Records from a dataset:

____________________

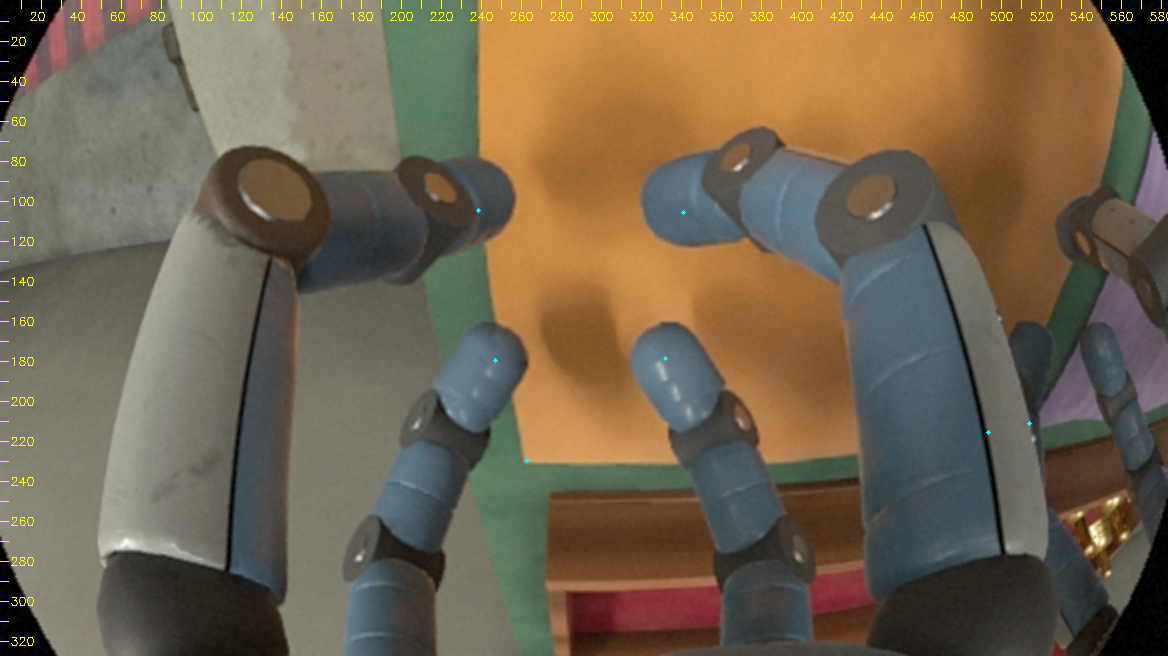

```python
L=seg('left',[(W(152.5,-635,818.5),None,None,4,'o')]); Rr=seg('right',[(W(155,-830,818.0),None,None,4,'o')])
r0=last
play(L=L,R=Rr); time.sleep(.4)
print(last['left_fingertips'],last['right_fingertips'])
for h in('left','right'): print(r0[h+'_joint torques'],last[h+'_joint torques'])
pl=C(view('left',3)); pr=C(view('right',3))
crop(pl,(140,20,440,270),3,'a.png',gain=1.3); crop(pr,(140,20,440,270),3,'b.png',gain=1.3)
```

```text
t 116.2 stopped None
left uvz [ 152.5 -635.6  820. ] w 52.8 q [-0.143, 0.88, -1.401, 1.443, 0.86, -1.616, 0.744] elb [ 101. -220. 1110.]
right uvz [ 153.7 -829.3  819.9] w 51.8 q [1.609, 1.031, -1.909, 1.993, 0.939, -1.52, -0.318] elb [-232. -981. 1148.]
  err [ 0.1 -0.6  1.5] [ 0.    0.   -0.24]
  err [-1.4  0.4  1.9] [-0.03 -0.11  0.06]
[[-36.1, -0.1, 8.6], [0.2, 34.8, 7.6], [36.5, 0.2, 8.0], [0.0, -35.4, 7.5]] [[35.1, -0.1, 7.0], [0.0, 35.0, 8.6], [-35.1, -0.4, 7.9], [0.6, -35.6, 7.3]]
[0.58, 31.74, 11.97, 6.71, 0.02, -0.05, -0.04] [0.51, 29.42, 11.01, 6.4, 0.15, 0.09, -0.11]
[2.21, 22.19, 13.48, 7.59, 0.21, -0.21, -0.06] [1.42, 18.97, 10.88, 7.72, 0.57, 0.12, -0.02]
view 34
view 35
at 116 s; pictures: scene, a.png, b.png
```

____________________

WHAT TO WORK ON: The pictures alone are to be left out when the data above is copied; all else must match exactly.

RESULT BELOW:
```python
L=seg('left',[(W(152.5,-635,818.5),None,None,4,'o')]); Rr=seg('right',[(W(155,-830,818.0),None,None,4,'o')])
r0=last
play(L=L,R=Rr); time.sleep(.4)
print(last['left_fingertips'],last['right_fingertips'])
for h in('left','right'): print(r0[h+'_joint torques'],last[h+'_joint torques'])
pl=C(view('left',3)); pr=C(view('right',3))
crop(pl,(140,20,440,270),3,'a.png',gain=1.3); crop(pr,(140,20,440,270),3,'b.png',gain=1.3)
```

```text
t 116.2 stopped None
left uvz [ 152.5 -635.6  820. ] w 52.8 q [-0.143, 0.88, -1.401, 1.443, 0.86, -1.616, 0.744] elb [ 101. -220. 1110.]
right uvz [ 153.7 -829.3  819.9] w 51.8 q [1.609, 1.031, -1.909, 1.993, 0.939, -1.52, -0.318] elb [-232. -981. 1148.]
  err [ 0.1 -0.6  1.5] [ 0.    0.   -0.24]
  err [-1.4  0.4  1.9] [-0.03 -0.11  0.06]
[[-36.1, -0.1, 8.6], [0.2, 34.8, 7.6], [36.5, 0.2, 8.0], [0.0, -35.4, 7.5]] [[35.1, -0.1, 7.0], [0.0, 35.0, 8.6], [-35.1, -0.4, 7.9], [0.6, -35.6, 7.3]]
[0.58, 31.74, 11.97, 6.71, 0.02, -0.05, -0.04] [0.51, 29.42, 11.01, 6.4, 0.15, 0.09, -0.11]
[2.21, 22.19, 13.48, 7.59, 0.21, -0.21, -0.06] [1.42, 18.97, 10.88, 7.72, 0.57, 0.12, -0.02]
view 34
view 35
at 116 s; pictures: scene, a.png, b.png
```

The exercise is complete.